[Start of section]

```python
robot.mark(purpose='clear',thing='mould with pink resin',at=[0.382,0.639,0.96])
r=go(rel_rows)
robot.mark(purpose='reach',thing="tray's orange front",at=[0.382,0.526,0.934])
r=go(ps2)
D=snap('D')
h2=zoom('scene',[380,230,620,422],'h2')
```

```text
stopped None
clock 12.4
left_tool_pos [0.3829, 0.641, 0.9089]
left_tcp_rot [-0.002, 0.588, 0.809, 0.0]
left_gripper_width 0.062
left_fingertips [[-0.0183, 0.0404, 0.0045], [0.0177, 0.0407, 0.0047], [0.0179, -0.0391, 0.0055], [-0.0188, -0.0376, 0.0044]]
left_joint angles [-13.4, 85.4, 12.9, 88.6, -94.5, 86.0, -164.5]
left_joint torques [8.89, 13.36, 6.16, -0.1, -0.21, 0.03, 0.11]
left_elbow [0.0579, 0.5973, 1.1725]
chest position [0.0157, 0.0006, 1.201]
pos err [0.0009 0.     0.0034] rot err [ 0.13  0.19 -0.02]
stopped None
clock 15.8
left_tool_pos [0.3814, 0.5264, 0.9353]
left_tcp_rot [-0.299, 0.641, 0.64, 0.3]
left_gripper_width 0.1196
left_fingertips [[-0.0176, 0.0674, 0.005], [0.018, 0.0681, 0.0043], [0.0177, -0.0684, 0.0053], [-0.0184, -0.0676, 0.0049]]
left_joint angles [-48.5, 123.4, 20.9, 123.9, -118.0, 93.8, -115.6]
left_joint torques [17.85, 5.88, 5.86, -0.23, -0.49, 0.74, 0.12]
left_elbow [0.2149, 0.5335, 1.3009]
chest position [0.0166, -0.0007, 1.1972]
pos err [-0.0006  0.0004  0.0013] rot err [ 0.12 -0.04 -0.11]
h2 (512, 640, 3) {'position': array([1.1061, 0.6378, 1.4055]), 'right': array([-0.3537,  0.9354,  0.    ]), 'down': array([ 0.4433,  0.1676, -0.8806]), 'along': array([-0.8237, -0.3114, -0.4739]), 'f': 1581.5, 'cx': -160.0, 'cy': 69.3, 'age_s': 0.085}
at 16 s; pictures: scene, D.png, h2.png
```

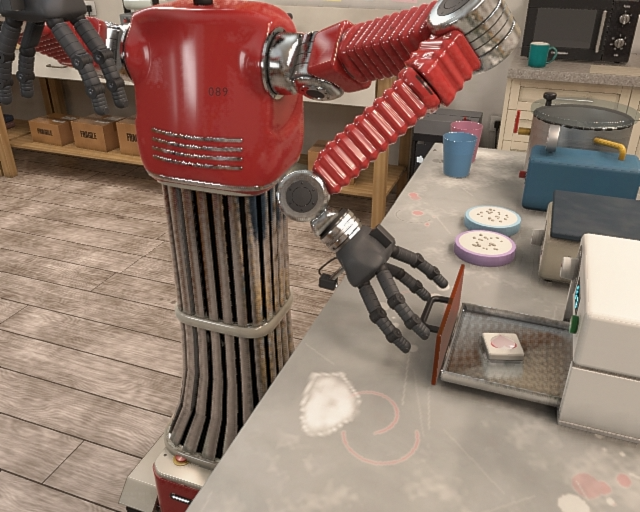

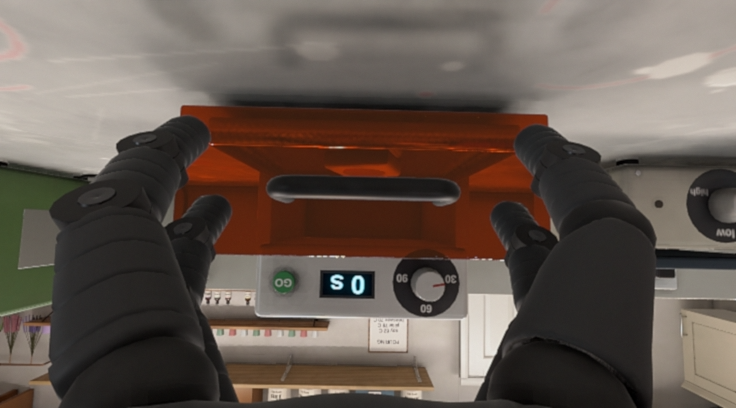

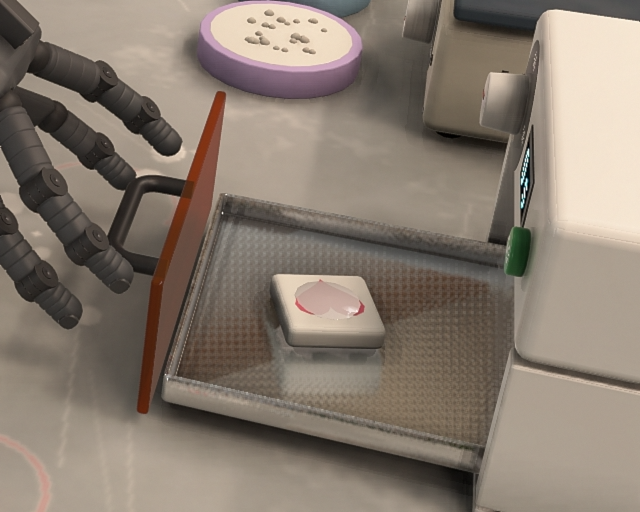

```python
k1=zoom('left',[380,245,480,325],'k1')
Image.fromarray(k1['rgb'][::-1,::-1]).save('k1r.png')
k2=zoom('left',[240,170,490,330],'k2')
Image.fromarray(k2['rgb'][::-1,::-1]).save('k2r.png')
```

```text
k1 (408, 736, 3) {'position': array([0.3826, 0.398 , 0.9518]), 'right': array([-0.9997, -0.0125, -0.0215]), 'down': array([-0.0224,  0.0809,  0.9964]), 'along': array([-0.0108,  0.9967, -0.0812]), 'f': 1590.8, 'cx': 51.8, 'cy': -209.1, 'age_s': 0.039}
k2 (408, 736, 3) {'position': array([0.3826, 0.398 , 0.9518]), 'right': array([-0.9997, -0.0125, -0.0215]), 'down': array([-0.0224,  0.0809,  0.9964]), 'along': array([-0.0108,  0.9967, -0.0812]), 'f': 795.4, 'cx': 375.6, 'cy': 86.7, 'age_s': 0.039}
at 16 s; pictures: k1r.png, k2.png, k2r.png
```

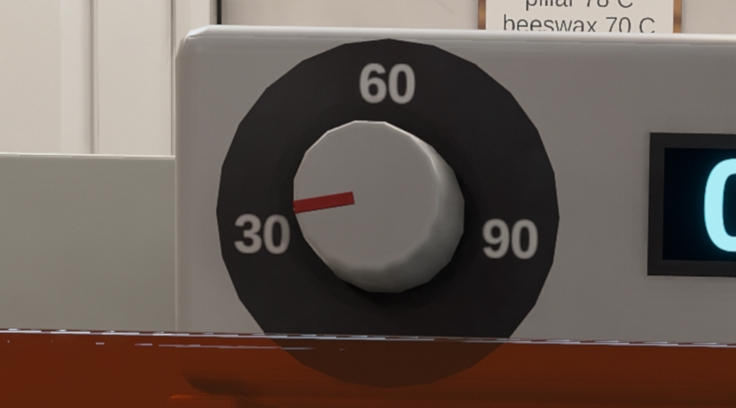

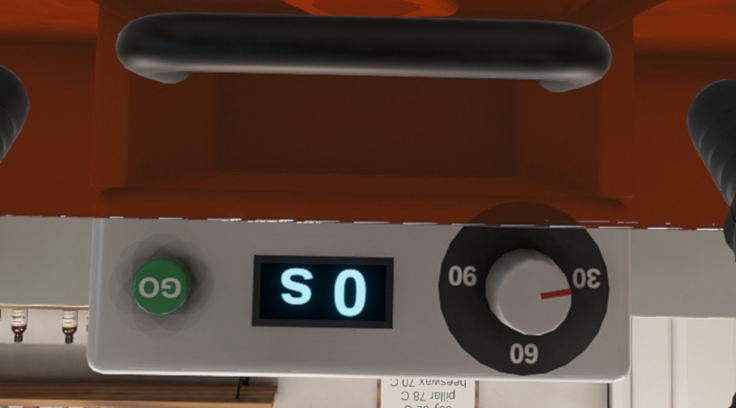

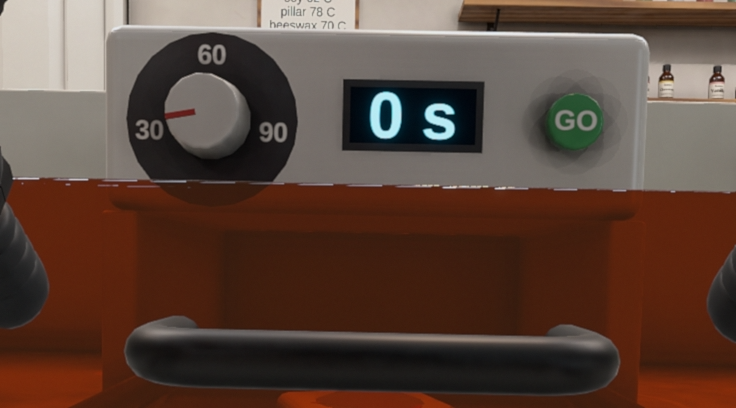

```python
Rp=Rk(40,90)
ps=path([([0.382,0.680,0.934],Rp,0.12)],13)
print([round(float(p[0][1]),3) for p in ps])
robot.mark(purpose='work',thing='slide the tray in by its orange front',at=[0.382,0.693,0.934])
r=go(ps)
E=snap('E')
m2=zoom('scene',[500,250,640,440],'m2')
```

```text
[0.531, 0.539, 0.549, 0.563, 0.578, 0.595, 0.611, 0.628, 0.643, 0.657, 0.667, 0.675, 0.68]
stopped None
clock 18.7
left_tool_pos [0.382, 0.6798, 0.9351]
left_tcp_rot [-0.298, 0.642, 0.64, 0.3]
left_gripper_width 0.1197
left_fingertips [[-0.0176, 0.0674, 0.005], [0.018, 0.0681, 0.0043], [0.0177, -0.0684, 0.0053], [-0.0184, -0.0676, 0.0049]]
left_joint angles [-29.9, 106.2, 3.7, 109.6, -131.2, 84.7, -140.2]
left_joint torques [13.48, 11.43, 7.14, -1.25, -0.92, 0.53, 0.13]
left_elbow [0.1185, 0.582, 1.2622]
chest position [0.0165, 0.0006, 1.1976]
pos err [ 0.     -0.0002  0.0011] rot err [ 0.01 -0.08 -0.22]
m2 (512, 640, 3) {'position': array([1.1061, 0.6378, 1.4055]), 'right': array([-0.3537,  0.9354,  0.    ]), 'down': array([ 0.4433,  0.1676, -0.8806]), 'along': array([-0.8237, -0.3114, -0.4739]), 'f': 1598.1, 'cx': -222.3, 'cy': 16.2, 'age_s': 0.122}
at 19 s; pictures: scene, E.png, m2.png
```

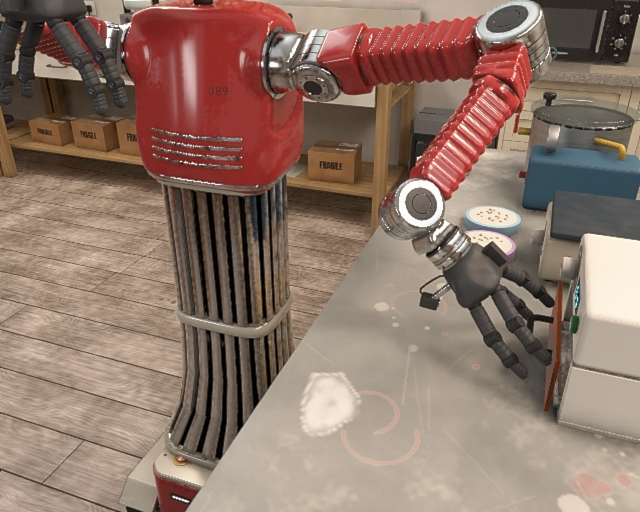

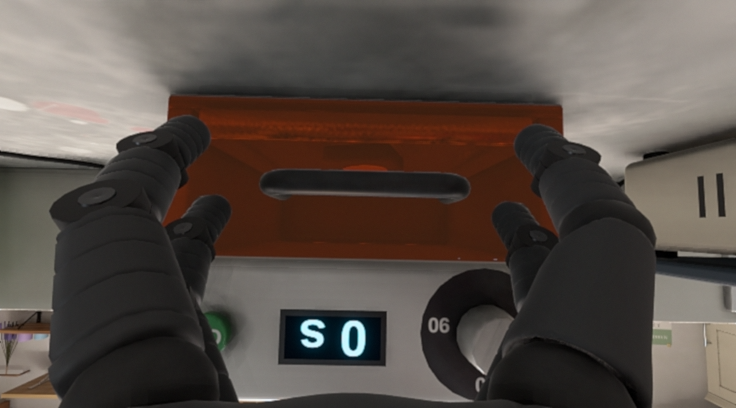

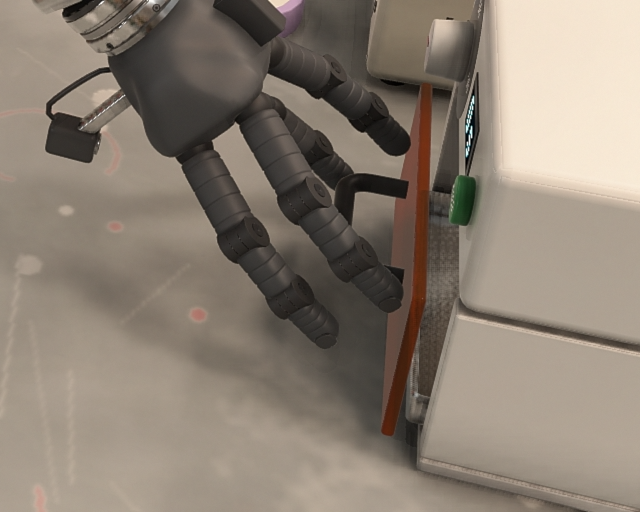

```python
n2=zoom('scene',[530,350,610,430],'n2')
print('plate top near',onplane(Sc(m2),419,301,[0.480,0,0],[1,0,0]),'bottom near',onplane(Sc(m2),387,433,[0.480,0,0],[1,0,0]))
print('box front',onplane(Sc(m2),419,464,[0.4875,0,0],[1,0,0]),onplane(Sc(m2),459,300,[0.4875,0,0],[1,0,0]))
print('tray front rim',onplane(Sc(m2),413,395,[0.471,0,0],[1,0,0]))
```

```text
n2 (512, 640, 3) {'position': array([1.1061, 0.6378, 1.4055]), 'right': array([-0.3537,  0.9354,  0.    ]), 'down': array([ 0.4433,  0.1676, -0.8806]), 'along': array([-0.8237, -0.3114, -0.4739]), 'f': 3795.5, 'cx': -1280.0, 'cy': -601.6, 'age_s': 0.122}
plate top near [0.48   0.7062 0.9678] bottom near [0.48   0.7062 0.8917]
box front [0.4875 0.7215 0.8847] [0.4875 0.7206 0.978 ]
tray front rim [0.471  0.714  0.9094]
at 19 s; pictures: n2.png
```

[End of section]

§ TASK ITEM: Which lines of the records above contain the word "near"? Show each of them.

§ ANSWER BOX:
print('plate top near',onplane(Sc(m2),419,301,[0.480,0,0],[1,0,0]),'bottom near',onplane(Sc(m2),387,433,[0.480,0,0],[1,0,0]))
plate top near [0.48   0.7062 0.9678] bottom near [0.48   0.7062 0.8917]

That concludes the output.